5. The need to put new processes in place or modify existing processes will vary by the protocol and local situation. Assessments could include consideration of whether it is appropriate to delay some assessments or if the study cannot be properly conducted under the existing protocol. Consideration should also be given to whether to stop ongoing recruitment or even withdraw trial participants.
6. If COVID-19 screening procedures are mandated by a health care system in which a trial is being conducted, those procedures do not need to be reported as an amendment to the protocol, even if done during clinical study visits.
7. Sponsors and investigators are encouraged to engage with IRBs and independent ethics committees (IECs) as early as possible when urgent or emergent changes to the protocol or informed consent are anticipated due to COVID-19. Changes to minimize or eliminate hazards or to protect the life and well-being of trial participants can be implemented without IRB approval or before filing an amendment but are required to be reported afterwards.
8. The implementation of alternative processes should be consistent with the protocol to the extent possible. Sponsors and investigators should document the reason for any contingency measures implemented, and how restrictions related to COVID-19 led to the changes in study conduct. The duration of the changes and the impact on participants should also be documented.
9. Missed visits and changes in study visits will result in missing information. Specific information in the case report form should explain the basis of the missing information, including the relationship to COVID-19.
10. If scheduled visits to a clinic will be significantly impacted, investigational products that can be self-administered may be amenable to alternative secure delivery methods.
11. Sponsors should consult the appropriate review division regarding protocol modifications related to the collection of efficacy endpoints, such as virtual assessments, delays in assessments, and alternative collection of research-specific specimens. If efficacy endpoints are not collected due to COVID-19, the reasons for failing to obtain the efficacy assessment should be documented. If changes in the protocol will lead to amending data management and/or statistical analysis plans, sponsors should consider doing so in consultation with the applicable FDA review division.
12. Finally, if planned on-site monitoring visits are no longer possible, sponsors should consider optimizing the use of central and remote monitoring programs to maintain oversight of clinical sites.
- For all trials impacted by COVID-19, certain actions should be described in appropriate sections of the clinical study report. That includes the following:
- Contingency measures implemented to manage study conduct during disruptions resulting from COVID-19.

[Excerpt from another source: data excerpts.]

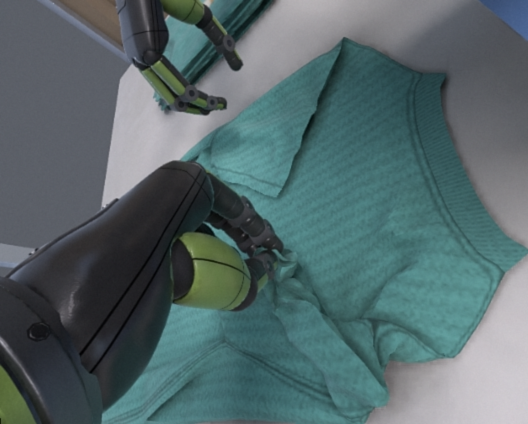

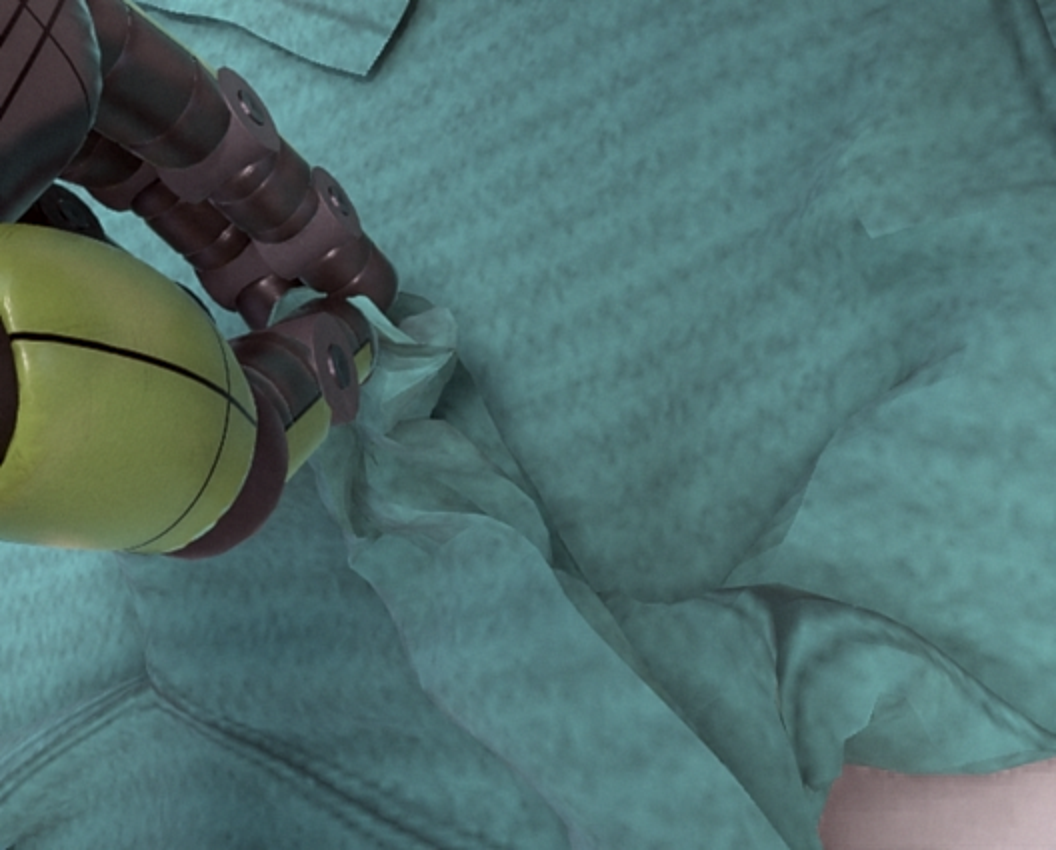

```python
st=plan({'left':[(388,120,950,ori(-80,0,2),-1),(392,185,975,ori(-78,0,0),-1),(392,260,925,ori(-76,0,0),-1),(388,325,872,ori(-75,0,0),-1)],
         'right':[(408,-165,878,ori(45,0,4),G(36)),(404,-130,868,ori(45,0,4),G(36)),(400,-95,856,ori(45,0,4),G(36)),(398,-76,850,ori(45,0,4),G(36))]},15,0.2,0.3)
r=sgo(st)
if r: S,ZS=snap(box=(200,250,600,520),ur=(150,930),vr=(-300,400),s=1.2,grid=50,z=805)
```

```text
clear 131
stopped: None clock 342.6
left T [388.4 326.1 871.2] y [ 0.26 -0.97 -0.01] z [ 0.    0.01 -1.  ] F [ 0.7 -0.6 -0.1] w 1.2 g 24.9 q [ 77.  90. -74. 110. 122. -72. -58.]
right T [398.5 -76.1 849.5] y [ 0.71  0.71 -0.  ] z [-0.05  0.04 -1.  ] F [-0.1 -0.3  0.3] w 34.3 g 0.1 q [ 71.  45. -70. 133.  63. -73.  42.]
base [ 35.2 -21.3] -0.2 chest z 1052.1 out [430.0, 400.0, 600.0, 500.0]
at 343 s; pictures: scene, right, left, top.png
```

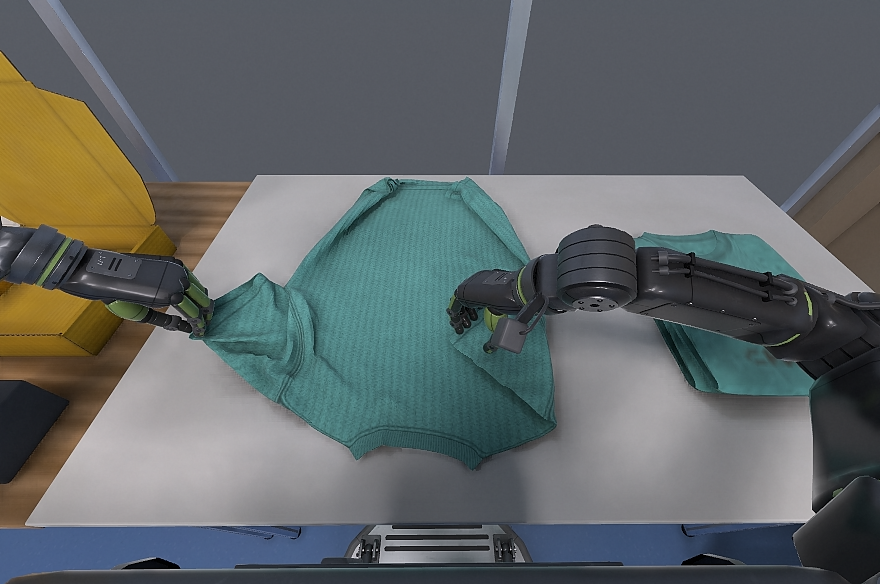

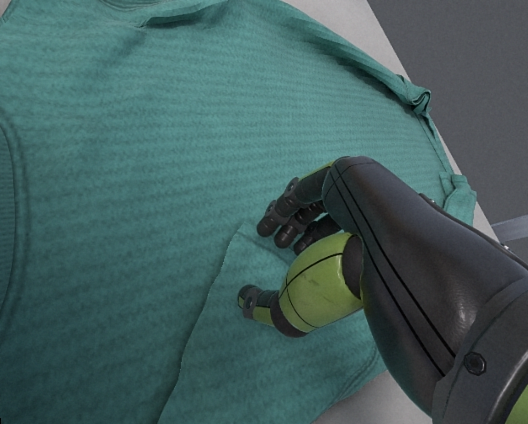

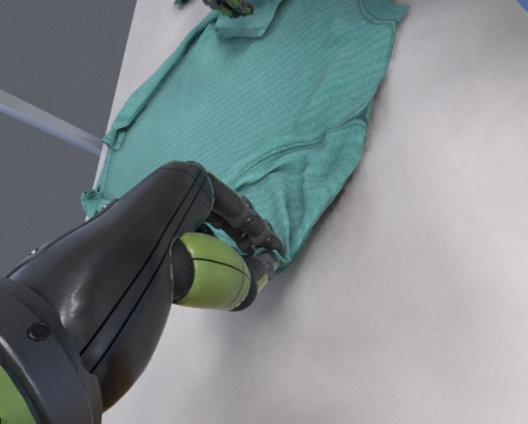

- A listing of participants affected by the COVID-19 virus study disruption. Participants should be noted by unique subject number identifier, by investigational site, and a description of how their participation was altered.

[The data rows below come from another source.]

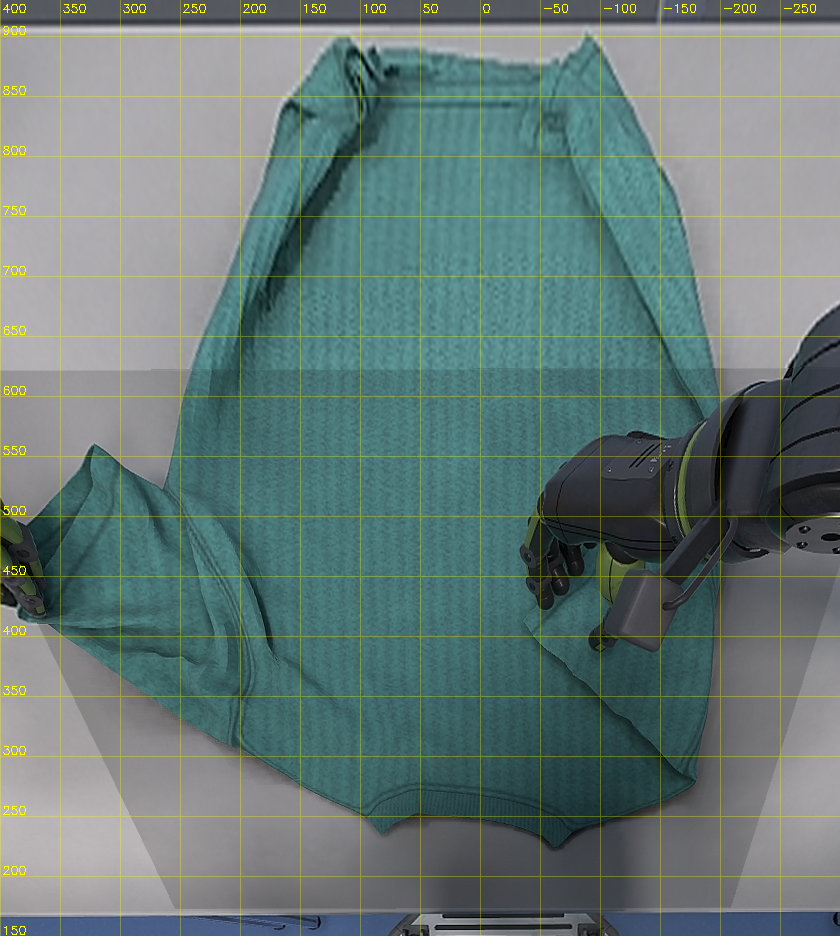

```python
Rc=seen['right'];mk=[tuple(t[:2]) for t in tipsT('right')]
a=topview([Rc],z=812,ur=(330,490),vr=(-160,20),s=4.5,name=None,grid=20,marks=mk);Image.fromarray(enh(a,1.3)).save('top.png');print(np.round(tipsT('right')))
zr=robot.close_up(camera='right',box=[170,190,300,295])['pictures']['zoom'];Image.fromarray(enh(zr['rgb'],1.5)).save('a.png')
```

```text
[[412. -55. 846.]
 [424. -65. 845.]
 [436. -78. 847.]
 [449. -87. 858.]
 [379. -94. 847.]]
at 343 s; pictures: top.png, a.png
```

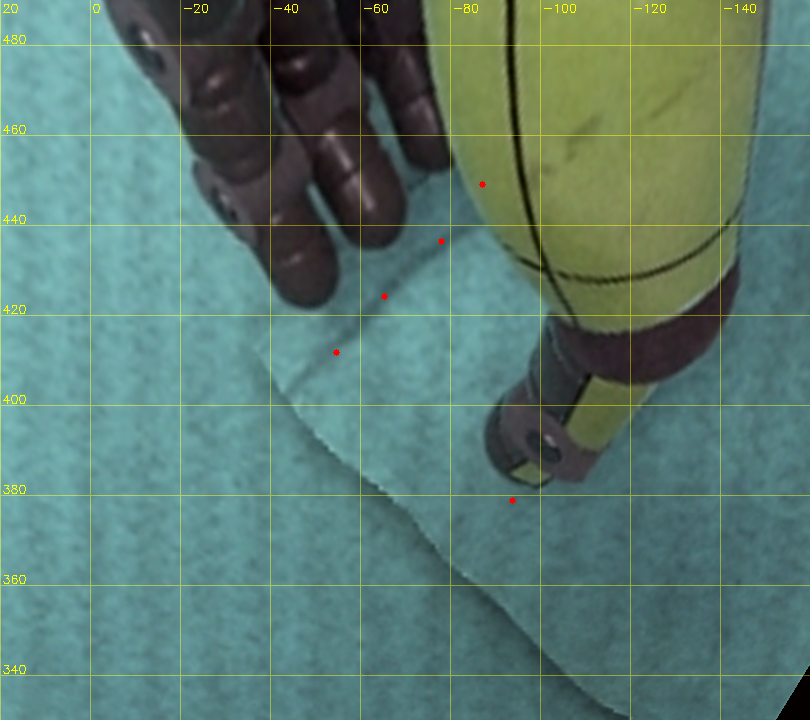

- Analyses and corresponding discussions that address the impact of implemented contingency measures on the safety and efficacy results reported for the study. Those contingency results could include participant discontinuation from a product or study and alternative procedures used to collect safety and/or efficacy data.
The FDA expects robust efforts by sponsors, clinical sites, and IRBs/IECs to maintain the safety of trial participants and data integrity. Those efforts should be documented. Although protocol modifications may be required due to COVID-19, it is important for sponsors to document the reasons for the deviations.